In human culture is the preservation of wildness.
-Wendell Berry

I used to say that it was but a few steps from the world of my garden to the world of wild woodland, but now I realize how that statement reflects one of the most invidious errors we humans have been making.

It certainly is true that my garden borders woodland. It is also true that a pronounced change in my mentality occurs when I slip from my workaday garden into the wilder haunts of the woods. I am transformed from Mr. MacGregor worrying about Peter Rabbit into Tarzan rallying the jungle animals against the excesses of human civilization. Nor would I deny that my garden serves the side of my rational mind that demands MacGregor-like order in a chaotic world, while my woodland provides me with the wilderness that the mystic, wild side of my nature yearns for.
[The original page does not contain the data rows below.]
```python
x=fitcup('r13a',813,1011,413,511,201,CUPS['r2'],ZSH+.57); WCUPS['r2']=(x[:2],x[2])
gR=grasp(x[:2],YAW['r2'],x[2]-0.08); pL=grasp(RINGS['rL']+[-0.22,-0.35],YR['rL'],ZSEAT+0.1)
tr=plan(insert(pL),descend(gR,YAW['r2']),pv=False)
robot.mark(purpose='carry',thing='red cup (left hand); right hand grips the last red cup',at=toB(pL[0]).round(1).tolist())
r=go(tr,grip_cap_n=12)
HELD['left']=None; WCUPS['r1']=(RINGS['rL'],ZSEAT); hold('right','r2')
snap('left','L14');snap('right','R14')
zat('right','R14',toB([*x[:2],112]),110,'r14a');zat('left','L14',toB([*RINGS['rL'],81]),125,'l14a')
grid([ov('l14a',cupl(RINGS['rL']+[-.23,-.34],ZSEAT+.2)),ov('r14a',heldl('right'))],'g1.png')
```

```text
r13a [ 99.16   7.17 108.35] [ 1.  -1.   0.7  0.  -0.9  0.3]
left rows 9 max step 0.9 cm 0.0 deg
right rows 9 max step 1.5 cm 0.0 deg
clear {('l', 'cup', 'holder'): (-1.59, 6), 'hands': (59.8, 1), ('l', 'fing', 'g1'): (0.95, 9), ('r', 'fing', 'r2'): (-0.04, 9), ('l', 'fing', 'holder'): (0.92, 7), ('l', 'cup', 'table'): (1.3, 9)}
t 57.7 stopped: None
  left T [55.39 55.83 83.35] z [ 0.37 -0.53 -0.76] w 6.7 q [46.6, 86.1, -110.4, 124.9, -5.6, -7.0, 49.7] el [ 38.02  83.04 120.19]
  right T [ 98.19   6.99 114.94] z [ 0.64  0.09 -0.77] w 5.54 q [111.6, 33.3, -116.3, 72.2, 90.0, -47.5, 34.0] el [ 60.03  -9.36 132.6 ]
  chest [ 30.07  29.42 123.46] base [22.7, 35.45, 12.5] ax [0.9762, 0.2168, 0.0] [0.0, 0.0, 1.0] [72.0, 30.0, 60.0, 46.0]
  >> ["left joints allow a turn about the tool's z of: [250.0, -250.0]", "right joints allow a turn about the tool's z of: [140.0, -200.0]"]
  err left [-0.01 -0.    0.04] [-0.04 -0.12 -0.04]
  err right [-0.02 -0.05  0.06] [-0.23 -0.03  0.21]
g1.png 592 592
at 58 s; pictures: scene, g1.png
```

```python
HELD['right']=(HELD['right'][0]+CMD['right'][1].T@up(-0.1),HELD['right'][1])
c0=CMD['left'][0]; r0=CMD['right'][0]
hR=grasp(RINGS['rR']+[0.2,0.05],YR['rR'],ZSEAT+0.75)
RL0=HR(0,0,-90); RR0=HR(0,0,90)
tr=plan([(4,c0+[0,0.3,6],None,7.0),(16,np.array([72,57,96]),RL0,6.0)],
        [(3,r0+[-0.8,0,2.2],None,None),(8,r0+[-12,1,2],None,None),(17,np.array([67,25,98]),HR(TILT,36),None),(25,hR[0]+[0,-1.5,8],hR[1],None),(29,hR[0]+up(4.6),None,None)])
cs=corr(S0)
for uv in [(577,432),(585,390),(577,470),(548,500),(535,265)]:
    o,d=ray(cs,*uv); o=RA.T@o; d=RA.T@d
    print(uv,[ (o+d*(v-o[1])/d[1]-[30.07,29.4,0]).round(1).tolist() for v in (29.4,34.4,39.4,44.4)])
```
The error is in thinking that these contrasts represent different worlds. Vegetable gardens are perhaps more human-controlled than are wild woodlands, but the difference blurs with close scrutiny. Every effort to impose an order that would sever the garden completely from wild nature ends in silly futility or catastrophe. One year a neighbor of mine decided that, by God, he was going to get rid of every weed in his sweet corn patch once and for all. He drenched the soil with atrazine above the recommended rate. No weeds for sure, but nothing else would grow there either for three years. At the other extreme, we preserve “wilderness areas” as if we could store nature away like a can of pickles to satisfy momentary cravings. I went to a wilderness area once and got trapped in a colossal trafifc jam. The only wildlife I saw was elbow-to-elbow campers emitting mating calls from portable stereos.

If gardening has taught me anything, it’s that we can’t separate ourselves from wild nature. Even in a hydroponic greenhouse I recently visited, a cat was kept to control mice, and shipments of ladybird beetles were unleashed to eat the aphids. We live in union with a wilderness fundamentally beyond our control or we don’t live long at all. We don’t have the choice of moving from a human world to a nature world, but only from one footstep to another. As Theodore Roszak put it so well in Where the Wasteland Ends (1972):

We forget that nature is, quite simply, the universal continuum, ourselves inextricably included; it is that which mothered us into existence, which will outsurvive us, and from which we have learned (if we still remember the lesson) our destiny. It is the mirror of our identity. Any cultural goods we produce which sunder themselves from this traditional, lively connection with the nonhuman, any thinking we do which isolates itself from, or pits itself against, the natural environment is—strictly speaking—a delusion, and a very sick one. Not only because it will lack ecological intelligence, but because, more critically still, it will lack psychological completeness. It will be ignorant of the greatest truth mankind learned from its ancient intimacy with nature: the reality of spiritual being.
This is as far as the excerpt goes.